Ainda não está claro por que certos tipos de fibras musculares são seletivamente afetados ou poupados em diferentes doenças. O fato de esses padrões serem não aleatórios ressalta a importância de dissecar os mecanismos subjacentes, para os quais o isolamento de fibra única se tornou uma técnica poderosa e amplamente utilizada. De fato, desde que foi introduzida pela primeira vez em meados dos anos 80 por Bischoff37, essa ferramenta indispensável tem sido continuamente refinada e adaptada, permitindo uma investigação cada vez mais precisa da biologia muscular 38,39,40. Importante, o isolamento de fibra única mantém os SCs o mais próximos possível de seu nicho fisiológico, permitindo um escrutínio adequado de sua atividade molecular. Embora grupos musculares como os do flexor dos dedos curtos (FDB) e EDL possam ser extraídos com relativafacilidade 41,42,43, o músculo SOL continua sendo um dos músculos mais difíceis para obter uma população rica de fibras intactas. Isso se deve à sua rigidez, comprimento longo das fibras e suscetibilidade a danos. Para resolver isso, uma técnica foi otimizada no presente estudo que produz robustamente uma população viável e de alta qualidade de fibras do músculo SOL, notoriamente difícil de isolar. Quando combinada com o isolamento de fibras de EDL, essa abordagem possibilita a cultura de fibras e células derivadas (células satélite, mioblastos e miotubos) a partir de grupos musculares distintos.
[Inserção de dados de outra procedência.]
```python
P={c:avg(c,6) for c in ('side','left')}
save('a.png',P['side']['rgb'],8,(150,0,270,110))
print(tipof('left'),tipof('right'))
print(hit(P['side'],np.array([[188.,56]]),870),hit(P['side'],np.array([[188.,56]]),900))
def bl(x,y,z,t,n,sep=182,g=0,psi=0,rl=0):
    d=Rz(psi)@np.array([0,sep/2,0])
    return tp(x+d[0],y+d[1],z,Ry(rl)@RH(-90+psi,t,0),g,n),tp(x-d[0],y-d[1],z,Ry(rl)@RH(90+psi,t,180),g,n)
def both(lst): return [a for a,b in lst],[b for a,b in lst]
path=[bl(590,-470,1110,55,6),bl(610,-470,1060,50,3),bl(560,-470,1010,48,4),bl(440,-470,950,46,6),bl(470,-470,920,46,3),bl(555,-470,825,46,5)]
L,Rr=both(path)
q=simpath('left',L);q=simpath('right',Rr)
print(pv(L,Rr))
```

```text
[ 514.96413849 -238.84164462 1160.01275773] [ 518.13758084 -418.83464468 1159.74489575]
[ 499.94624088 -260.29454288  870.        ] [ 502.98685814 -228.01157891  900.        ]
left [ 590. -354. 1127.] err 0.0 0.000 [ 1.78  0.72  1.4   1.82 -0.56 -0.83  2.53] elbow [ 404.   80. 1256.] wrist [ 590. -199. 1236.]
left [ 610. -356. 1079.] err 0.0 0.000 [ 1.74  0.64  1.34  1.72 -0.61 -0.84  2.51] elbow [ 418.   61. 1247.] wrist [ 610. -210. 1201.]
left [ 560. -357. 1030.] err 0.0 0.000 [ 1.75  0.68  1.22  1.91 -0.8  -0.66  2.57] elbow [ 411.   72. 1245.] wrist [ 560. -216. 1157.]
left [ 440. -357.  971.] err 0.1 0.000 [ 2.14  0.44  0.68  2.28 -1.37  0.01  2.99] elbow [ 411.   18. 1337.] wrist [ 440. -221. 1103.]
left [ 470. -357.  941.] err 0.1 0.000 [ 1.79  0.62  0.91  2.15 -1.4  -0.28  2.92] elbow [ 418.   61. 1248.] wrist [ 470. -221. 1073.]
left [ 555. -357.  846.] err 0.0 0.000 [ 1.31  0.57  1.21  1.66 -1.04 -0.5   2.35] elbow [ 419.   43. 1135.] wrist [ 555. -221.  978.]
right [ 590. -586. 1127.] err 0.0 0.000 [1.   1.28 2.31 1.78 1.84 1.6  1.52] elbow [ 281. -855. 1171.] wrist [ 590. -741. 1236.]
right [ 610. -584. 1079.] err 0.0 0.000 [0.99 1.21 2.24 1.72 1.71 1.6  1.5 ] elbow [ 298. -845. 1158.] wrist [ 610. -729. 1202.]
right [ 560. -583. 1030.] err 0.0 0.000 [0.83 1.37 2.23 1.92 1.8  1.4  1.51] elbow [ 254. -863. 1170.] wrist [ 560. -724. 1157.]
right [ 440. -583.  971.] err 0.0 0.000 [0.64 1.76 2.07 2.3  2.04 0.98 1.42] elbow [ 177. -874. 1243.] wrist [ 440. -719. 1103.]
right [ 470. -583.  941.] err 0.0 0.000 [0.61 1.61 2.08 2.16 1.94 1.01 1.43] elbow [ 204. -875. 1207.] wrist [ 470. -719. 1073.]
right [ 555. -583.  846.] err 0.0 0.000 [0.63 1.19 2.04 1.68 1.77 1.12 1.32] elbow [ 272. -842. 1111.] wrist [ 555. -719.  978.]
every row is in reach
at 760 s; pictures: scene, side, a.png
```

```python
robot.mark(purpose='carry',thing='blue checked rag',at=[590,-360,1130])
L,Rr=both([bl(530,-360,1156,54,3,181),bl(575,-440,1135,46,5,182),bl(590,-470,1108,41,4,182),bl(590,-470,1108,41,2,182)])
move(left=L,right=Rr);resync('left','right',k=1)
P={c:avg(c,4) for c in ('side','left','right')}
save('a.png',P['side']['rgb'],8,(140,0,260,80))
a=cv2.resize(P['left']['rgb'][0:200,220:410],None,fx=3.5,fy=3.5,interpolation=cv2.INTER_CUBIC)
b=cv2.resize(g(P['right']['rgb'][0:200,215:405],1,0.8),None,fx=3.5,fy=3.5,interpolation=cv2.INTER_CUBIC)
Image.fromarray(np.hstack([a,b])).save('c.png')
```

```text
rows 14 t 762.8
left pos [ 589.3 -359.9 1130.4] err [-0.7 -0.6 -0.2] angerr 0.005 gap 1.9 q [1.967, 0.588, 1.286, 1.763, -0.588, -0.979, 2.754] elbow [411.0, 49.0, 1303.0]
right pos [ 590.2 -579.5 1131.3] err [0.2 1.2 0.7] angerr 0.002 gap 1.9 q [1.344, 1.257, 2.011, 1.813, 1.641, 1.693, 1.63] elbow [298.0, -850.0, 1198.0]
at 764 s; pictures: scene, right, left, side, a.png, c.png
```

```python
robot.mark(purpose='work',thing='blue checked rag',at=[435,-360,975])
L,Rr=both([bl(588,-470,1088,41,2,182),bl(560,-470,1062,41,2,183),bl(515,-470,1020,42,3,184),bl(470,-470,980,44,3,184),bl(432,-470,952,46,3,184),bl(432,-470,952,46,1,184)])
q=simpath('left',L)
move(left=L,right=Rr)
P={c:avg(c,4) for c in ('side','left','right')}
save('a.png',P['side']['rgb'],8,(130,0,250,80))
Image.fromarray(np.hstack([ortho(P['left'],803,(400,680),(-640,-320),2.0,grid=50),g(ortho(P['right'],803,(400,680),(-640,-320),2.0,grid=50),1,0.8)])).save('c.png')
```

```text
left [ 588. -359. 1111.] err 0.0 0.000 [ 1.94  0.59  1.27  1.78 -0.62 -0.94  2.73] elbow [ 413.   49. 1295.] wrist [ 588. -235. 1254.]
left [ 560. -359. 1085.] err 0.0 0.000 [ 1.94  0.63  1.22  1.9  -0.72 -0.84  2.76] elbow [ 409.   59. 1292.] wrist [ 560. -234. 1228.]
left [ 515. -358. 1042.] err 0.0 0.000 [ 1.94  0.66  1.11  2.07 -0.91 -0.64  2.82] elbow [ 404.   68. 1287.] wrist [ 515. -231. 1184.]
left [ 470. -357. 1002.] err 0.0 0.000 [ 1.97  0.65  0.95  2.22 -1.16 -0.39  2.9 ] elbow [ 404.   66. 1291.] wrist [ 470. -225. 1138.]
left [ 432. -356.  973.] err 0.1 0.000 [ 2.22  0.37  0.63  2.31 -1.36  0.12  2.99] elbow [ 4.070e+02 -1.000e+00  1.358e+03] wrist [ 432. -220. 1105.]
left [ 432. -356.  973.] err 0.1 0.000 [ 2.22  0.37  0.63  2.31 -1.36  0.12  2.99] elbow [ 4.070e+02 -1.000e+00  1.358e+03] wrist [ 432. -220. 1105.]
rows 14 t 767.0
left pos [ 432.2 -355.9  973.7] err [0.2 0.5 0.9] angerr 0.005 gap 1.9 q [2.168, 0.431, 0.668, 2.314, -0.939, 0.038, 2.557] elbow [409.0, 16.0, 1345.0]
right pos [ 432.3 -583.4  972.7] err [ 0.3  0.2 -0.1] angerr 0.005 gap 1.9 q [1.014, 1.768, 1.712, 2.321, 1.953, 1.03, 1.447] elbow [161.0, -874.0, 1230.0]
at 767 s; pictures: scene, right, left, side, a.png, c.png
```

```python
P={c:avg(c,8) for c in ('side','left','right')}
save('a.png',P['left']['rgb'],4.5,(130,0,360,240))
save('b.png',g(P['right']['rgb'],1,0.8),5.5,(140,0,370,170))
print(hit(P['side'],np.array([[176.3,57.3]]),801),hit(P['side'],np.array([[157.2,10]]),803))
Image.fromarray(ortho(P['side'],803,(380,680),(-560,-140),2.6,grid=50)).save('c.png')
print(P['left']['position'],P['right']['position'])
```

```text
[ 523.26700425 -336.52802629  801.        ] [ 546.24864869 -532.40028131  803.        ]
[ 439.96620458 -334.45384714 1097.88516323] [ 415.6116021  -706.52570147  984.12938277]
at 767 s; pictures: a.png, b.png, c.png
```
De forma crucial, essa plataforma permite a investigação sistemática dos fatores moleculares que podem contribuir de forma diferencial para diversas patologias musculares e oferece um meio poderoso de testar intervenções farmacêuticas de forma a revelar respostas específicas do tipo muscular e, em última análise, apoiar o desenvolvimento de tratamentos eficazes para doenças musculares esqueléticas.